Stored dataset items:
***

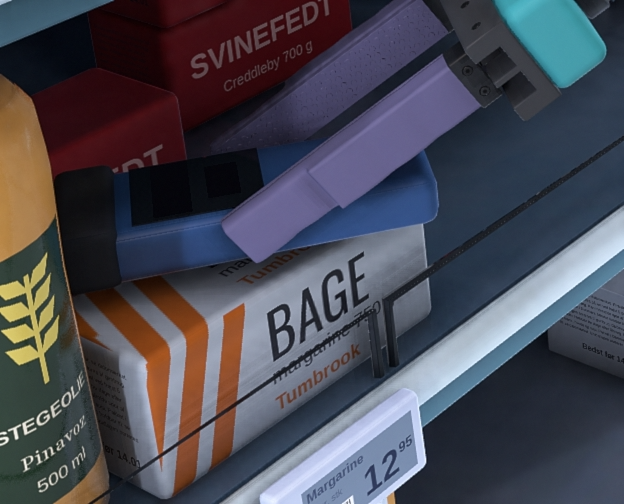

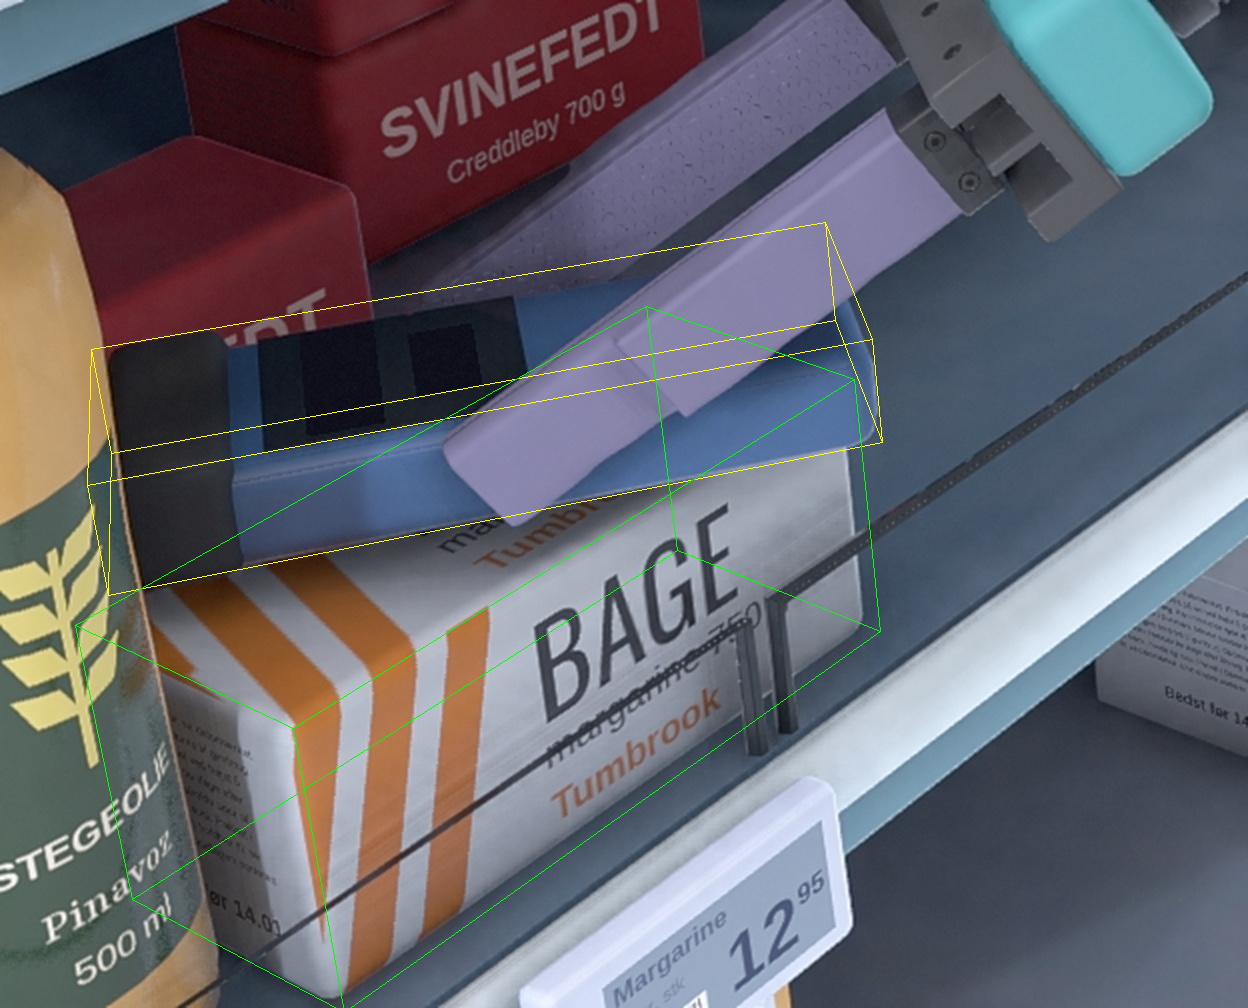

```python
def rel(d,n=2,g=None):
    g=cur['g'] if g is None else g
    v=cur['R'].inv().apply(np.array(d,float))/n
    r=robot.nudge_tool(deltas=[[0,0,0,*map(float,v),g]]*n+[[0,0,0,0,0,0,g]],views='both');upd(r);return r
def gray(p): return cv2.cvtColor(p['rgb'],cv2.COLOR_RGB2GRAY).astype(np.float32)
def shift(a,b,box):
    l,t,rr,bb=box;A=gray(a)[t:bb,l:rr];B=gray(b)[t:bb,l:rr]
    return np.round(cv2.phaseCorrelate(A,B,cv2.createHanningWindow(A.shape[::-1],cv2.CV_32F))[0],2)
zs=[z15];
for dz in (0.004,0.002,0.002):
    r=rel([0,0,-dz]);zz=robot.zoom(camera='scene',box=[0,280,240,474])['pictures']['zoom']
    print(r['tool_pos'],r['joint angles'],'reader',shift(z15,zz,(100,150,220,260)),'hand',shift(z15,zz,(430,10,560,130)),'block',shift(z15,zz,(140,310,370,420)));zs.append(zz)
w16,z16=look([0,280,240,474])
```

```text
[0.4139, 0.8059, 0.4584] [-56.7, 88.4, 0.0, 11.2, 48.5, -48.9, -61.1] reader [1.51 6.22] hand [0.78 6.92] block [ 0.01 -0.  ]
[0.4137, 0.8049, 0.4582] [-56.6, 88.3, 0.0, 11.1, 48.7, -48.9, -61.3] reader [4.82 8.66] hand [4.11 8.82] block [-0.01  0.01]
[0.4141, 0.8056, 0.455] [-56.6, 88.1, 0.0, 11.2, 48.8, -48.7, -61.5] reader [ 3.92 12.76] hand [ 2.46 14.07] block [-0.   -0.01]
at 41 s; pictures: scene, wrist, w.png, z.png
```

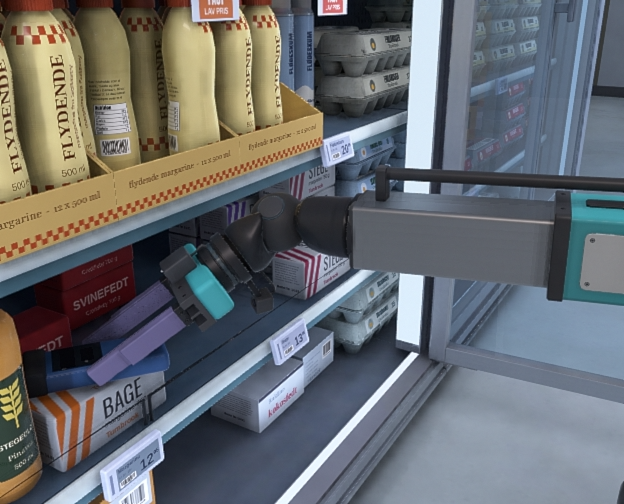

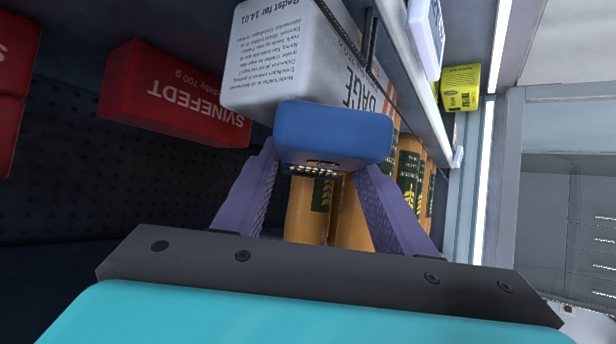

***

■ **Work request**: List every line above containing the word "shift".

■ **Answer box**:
def shift(a,b,box):
    print(r['tool_pos'],r['joint angles'],'reader',shift(z15,zz,(100,150,220,260)),'hand',shift(z15,zz,(430,10,560,130)),'block',shift(z15,zz,(140,310,370,420)));zs.append(zz)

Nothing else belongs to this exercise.